On Sunday, Smith and hundreds of others gathered to worship as the congregation’s members have done more than 6,500 times since the church’s founding in 1886, yet this Sunday also was a celebration of the church’s 125th anniversary.

Ebenezer Senior Pastor Raphael G. Warnock encouraged his parishioners to enjoy the moment, but also to look to the future.

“Part of the challenge of leading a church like Ebenezer, that has a great history, is reminding people that our history should serve as a springboard for more activism,” Warnock said after the sermon.

He wants to motivate a generation that shared in the victories of the civil rights movement to strive for greater social justice. Warnock is uniquely suited to this task, born after the civil rights movement.

He said the church plans to tackle poverty with the same vigor and success that its members attacked racism in the past. The church will serve not just African-Americans and urban residents suffering from poverty, but white and rural residents as well.

The church honored members for their past actions. U.S. Rep. John Lewis, D-Ga., who became the second Ebenezer member awarded the Presidential Medal of Freedom, and Sen.
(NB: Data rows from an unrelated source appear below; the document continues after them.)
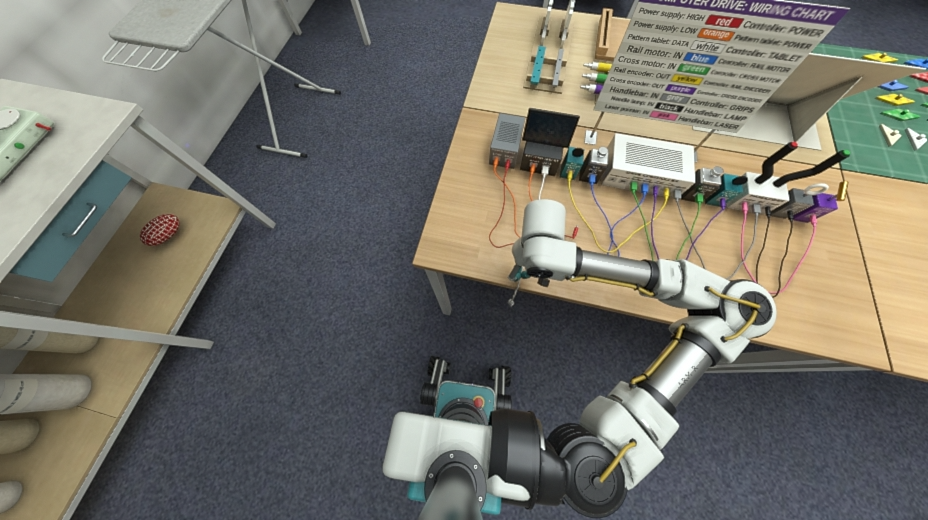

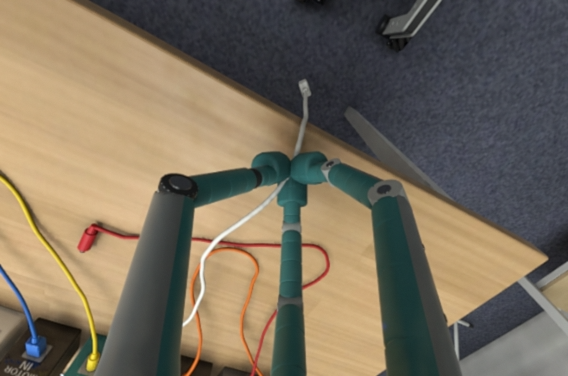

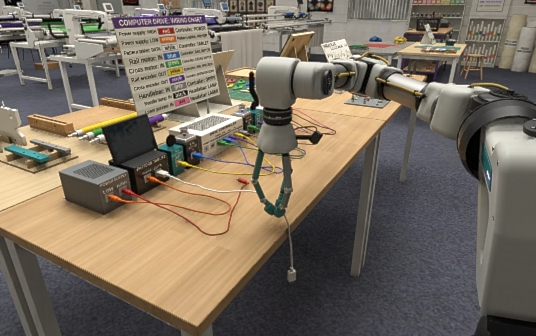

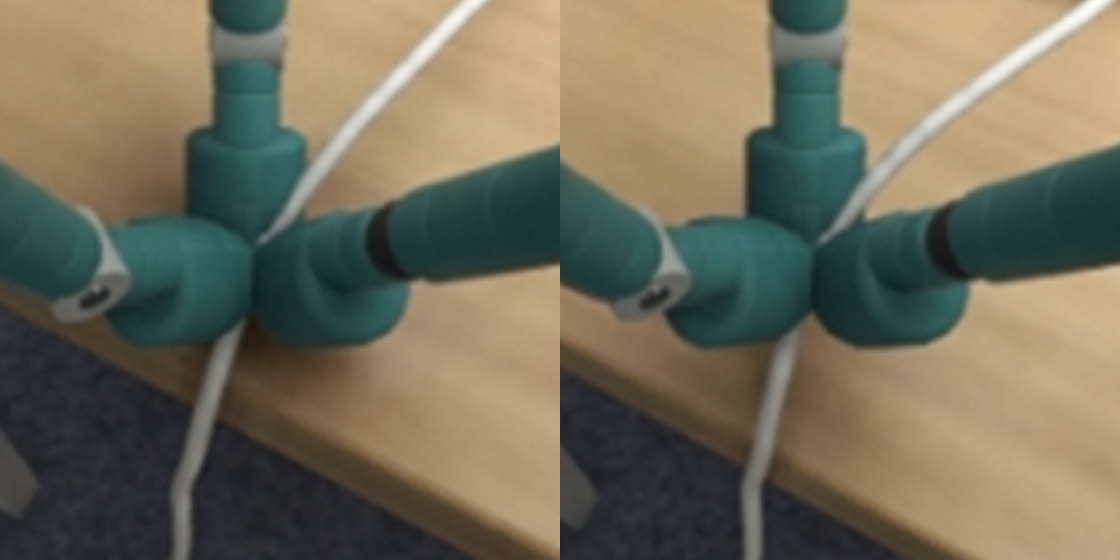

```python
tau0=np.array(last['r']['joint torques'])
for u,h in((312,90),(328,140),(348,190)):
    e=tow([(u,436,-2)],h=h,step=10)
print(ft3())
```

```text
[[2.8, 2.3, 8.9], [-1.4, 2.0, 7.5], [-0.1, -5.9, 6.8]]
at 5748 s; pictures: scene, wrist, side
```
Leroy Johnson, the first African-American elected to the Georgia Senate since reconstruction, were saluted during services.

“Without this church there would be no Martin Luther King Jr.,” Lewis said. “He became the embodiment of this church.”

Lewis was married in the church in 1968 and has been a member since then.

King was the first Ebenezer congregant to receive the Presidential Freedom Award. King was baptized in the church and served as pastor of the downtown institution from 1960 through 1968, until he was assassinated in Memphis.

The church was founded in 1886 on Airline Street by Rev. John A. Parker, who was born into slavery.  Since then, the church has earned a reputation for social activism, evident in its nickname, Freedom Church.

“One hundred twenty-five years is not a history of bricks and mortar; it’s a history of people,” Warnock said.